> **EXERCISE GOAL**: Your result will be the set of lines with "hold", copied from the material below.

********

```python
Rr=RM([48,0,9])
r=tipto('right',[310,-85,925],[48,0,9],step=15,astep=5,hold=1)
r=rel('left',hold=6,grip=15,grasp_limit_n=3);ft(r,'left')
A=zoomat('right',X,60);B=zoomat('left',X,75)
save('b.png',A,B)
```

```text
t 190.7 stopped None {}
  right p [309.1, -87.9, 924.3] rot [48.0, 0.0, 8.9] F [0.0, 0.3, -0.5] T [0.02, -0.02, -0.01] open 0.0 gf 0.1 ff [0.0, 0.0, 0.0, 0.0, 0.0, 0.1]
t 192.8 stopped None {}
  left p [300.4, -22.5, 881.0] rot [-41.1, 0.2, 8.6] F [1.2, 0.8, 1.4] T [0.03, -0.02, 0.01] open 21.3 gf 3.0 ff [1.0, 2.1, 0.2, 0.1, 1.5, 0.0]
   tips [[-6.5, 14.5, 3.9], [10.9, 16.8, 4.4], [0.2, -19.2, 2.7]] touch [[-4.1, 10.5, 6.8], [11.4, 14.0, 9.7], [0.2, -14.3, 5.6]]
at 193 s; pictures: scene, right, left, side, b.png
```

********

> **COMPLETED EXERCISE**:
r=tipto('right',[310,-85,925],[48,0,9],step=15,astep=5,hold=1)
r=rel('left',hold=6,grip=15,grasp_limit_n=3);ft(r,'left')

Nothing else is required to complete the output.